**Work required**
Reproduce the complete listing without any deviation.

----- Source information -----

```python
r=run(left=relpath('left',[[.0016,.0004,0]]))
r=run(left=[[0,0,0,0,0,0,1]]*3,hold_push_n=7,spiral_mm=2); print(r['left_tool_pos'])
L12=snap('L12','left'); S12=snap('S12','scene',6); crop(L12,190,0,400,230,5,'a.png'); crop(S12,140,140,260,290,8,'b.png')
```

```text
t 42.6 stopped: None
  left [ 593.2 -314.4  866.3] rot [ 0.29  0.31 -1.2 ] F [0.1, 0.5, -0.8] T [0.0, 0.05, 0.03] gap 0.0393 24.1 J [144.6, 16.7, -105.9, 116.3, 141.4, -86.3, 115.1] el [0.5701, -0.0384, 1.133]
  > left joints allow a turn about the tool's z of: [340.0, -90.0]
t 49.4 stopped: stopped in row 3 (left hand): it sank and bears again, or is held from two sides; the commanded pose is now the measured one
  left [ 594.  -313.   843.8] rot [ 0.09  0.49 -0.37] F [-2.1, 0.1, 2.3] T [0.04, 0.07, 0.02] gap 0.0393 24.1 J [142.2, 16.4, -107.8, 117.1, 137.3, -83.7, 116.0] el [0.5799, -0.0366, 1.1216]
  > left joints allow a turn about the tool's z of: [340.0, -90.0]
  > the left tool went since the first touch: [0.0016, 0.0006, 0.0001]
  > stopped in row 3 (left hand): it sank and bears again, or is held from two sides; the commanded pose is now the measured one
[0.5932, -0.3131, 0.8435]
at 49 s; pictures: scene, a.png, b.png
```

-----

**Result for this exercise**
```python
r=run(left=relpath('left',[[.0016,.0004,0]]))
r=run(left=[[0,0,0,0,0,0,1]]*3,hold_push_n=7,spiral_mm=2); print(r['left_tool_pos'])
L12=snap('L12','left'); S12=snap('S12','scene',6); crop(L12,190,0,400,230,5,'a.png'); crop(S12,140,140,260,290,8,'b.png')
```

```text
t 42.6 stopped: None
  left [ 593.2 -314.4  866.3] rot [ 0.29  0.31 -1.2 ] F [0.1, 0.5, -0.8] T [0.0, 0.05, 0.03] gap 0.0393 24.1 J [144.6, 16.7, -105.9, 116.3, 141.4, -86.3, 115.1] el [0.5701, -0.0384, 1.133]
  > left joints allow a turn about the tool's z of: [340.0, -90.0]
t 49.4 stopped: stopped in row 3 (left hand): it sank and bears again, or is held from two sides; the commanded pose is now the measured one
  left [ 594.  -313.   843.8] rot [ 0.09  0.49 -0.37] F [-2.1, 0.1, 2.3] T [0.04, 0.07, 0.02] gap 0.0393 24.1 J [142.2, 16.4, -107.8, 117.1, 137.3, -83.7, 116.0] el [0.5799, -0.0366, 1.1216]
  > left joints allow a turn about the tool's z of: [340.0, -90.0]
  > the left tool went since the first touch: [0.0016, 0.0006, 0.0001]
  > stopped in row 3 (left hand): it sank and bears again, or is held from two sides; the commanded pose is now the measured one
[0.5932, -0.3131, 0.8435]
at 49 s; pictures: scene, a.png, b.png
```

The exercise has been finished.